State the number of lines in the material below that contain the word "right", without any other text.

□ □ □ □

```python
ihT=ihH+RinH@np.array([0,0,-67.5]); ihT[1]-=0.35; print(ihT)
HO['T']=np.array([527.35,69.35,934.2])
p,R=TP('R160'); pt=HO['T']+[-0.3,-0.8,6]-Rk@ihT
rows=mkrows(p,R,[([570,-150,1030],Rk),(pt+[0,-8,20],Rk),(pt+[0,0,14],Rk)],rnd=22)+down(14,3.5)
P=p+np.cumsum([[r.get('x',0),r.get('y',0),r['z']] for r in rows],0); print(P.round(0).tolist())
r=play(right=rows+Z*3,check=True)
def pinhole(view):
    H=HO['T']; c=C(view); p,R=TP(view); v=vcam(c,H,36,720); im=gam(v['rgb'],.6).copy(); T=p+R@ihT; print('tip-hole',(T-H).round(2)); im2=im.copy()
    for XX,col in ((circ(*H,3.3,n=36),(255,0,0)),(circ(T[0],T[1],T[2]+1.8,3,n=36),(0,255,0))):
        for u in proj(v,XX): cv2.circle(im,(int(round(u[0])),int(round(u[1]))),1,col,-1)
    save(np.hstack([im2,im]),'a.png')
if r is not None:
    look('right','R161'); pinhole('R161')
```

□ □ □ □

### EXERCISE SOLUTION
2